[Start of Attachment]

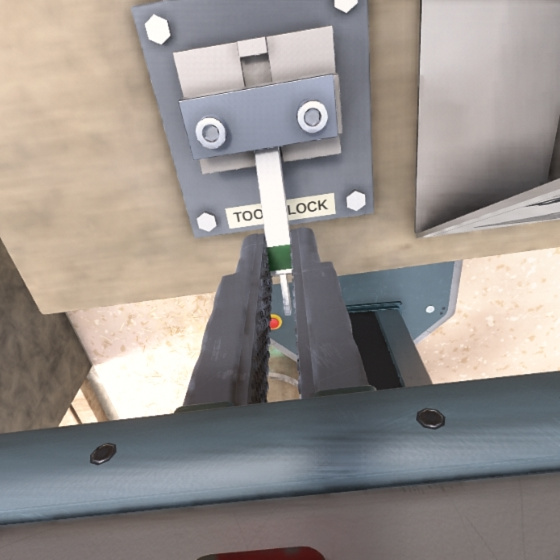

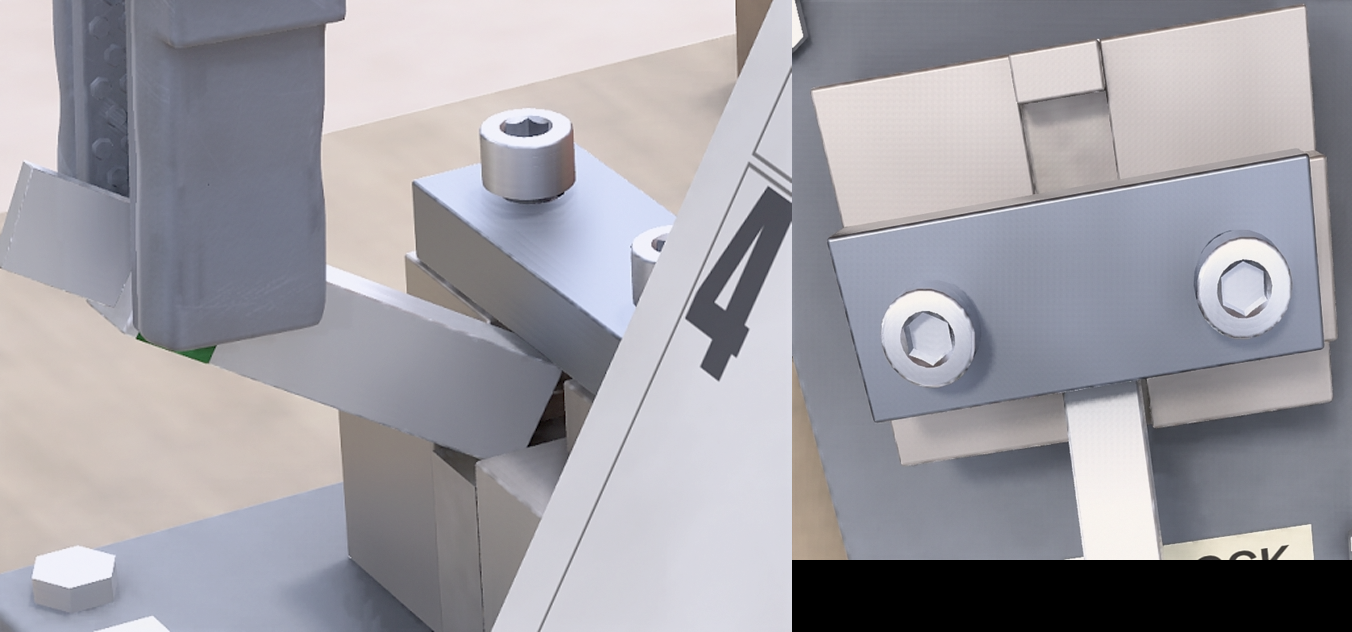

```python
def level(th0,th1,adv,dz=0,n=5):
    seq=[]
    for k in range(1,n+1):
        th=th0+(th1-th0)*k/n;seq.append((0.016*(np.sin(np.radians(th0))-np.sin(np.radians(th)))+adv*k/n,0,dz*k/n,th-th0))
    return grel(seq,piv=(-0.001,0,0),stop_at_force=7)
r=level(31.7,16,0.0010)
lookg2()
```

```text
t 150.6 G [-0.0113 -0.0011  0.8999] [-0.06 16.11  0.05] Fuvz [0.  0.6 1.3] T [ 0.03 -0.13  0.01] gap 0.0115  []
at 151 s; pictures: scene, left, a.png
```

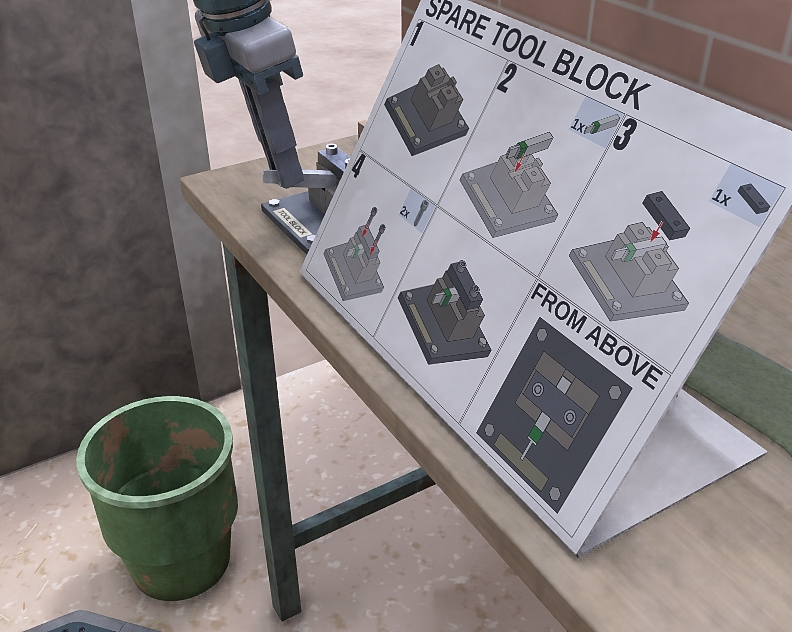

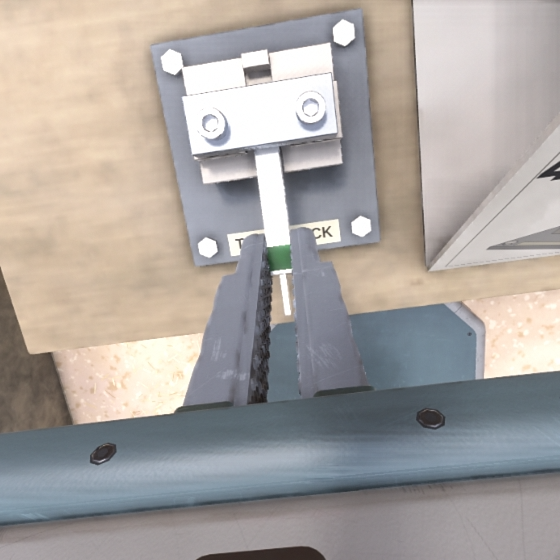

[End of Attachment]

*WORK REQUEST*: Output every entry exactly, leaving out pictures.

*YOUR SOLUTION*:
```python
def level(th0,th1,adv,dz=0,n=5):
    seq=[]
    for k in range(1,n+1):
        th=th0+(th1-th0)*k/n;seq.append((0.016*(np.sin(np.radians(th0))-np.sin(np.radians(th)))+adv*k/n,0,dz*k/n,th-th0))
    return grel(seq,piv=(-0.001,0,0),stop_at_force=7)
r=level(31.7,16,0.0010)
lookg2()
```

```text
t 150.6 G [-0.0113 -0.0011  0.8999] [-0.06 16.11  0.05] Fuvz [0.  0.6 1.3] T [ 0.03 -0.13  0.01] gap 0.0115  []
at 151 s; pictures: scene, left, a.png
```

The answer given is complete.